DHX9 colocalizes with SM in various cell lines. (A) Localization of DHX9 and SM in AGSiZ, HEK2089, SMKO, and HEK293 cells. AGSiZ cells were treated with doxycycline (+D) to induce viral lytic replication; 2089 cells were transfected with plasmid Zta to induce viral lytic replication; SMKO cells were cotransfected with Zta and SM to induce lytic replication; uninfected HEK293 cells were transfected with untagged SM plasmid. At 48 h postinduction, cells were costained for DHX9 (red) and SM (green) and visualized by fluorescence microcopy. The nuclei were stained with DAPI (blue). (B) Colocalization analysis with ImageJ of cells shown in the boxes as in panel A. Two-dimensional graph of the intensities of pixels along the longitudinal axis of cells in merged images. The x axis represents distance along the line, and the y axis is the pixel intensity. (C) Expression of DHX9 and SM in AGSiZ, 2089, SMKO, and 293 cells. Protein cell lysates were harvested at 48 h postinduction and analyzed by Western blotting with anti-DHX9 and anti-SM antibodies. Tubulin was probed as a loading control.

FIG 8

Effect of DHX9 depletion on type I interferon pathway and IFN-β expression. (A to D) Effect of DHX9 KD on ISG expression. AGSiZ cells were depleted of DHX9 or mock depleted by siRNA transfection followed by treatment with doxycycline (+D) to induce viral lytic replication or left untreated (−D). RNA was harvested at 48 h postinduction and analyzed by high-throughput sequencing and by qRT-PCR. (A) Log₂ fold changes of selected interferon-stimulated genes after DHX9 depletion of uninduced AGSiZ cells derived from differential expression of RNA-seq data. (B) ISG mRNA levels of genes shown in panel A were quantitated by qRT-PCR. (C) Log₂ fold changes of selected interferon-stimulated genes after DHX9 depletion of induced AGSiZ cells derived from differential expression of RNA-seq data. (D) ISG mRNA levels of genes shown in panel C were quantitated by qRT-PCR. (E) Effect of DHX9 depletion on IFN-β transcript levels.

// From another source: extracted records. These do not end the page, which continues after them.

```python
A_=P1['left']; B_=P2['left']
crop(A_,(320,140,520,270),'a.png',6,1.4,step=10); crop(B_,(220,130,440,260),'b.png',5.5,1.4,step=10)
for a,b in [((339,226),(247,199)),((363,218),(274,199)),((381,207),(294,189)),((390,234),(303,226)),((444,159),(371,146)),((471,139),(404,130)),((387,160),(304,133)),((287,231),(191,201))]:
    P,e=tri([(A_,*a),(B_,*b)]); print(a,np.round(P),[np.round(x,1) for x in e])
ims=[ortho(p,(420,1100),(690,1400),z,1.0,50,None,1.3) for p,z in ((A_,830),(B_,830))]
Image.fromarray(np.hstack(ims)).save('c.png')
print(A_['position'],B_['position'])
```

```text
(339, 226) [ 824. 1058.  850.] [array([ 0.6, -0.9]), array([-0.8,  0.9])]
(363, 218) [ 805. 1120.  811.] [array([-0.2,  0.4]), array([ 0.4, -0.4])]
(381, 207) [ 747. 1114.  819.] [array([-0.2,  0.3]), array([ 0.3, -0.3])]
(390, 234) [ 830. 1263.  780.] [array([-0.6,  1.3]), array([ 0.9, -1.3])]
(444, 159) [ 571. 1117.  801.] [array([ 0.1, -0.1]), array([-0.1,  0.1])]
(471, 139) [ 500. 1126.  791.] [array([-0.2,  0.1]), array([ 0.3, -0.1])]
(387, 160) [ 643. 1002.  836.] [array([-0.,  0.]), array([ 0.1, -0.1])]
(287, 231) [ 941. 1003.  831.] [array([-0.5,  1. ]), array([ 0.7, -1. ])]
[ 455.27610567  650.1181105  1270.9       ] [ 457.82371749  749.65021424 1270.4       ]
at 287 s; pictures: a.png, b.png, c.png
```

RNAs from experiments above were analyzed by qPCR with primers specific for IFN-β. (F and G) Dose-dependent effects of IFN-β treatment on EBV lytic virion production and late gene transcripts. Various concentrations of IFN as shown were added to the medium of AGSiZ cells when doxycycline was added to induce viral lytic replication. At 5 days postinduction, virus-containing supernatant was harvested and released infectious viral particles were quantitated as described above (F). Total RNA was isolated from cell pellets at 48 h postinduction, and late gene expression was measured by qRT-PCR (G). GAPDH was used as the endogenous control. RQ, relative quantity. Three independent biological experiments were performed, and each sample was measured in technical triplicates.

FIG 9

SM effect on transcription activation via the CRE. (A) Effect of DHX9 depletion on CRE-luciferase activity in HEK293 cells. HEK293 cells were depleted of DHX9 with siRNA or mock depleted with control siRNA. At 30 h post-siRNA transfection, cells were transfected with pCRE-luc reporter vector. At 24 h after transfection of the reporter, cells were lysed for luciferase assay and analyzed by Western blotting to examine the knockdown efficiency of DHX9. (B) Effect of DHX9 overexpression on CRE-luciferase activity. The pCRE-luc reporter vector was cotransfected with FLAG-tagged DHX9 expression plasmid or empty vector (C). At 24 h posttransfection, cells were harvested and lysed for luciferase assay. Protein lysates were analyzed by Western blotting to detect DHX9 overexpression. (C) Effect of SM expression on CRE-luciferase activity in HEK293 cells. The pCRE-luc reporter vector was cotransfected with SM plasmid or empty vector (C). At 24 h posttransfection, cells were harvested and lysates were prepared for luciferase assay. Protein lysates were analyzed by Western blotting to detect SM expression. All transfections were performed in triplicate, and technical triplicates of each sample were measured by luciferase assay.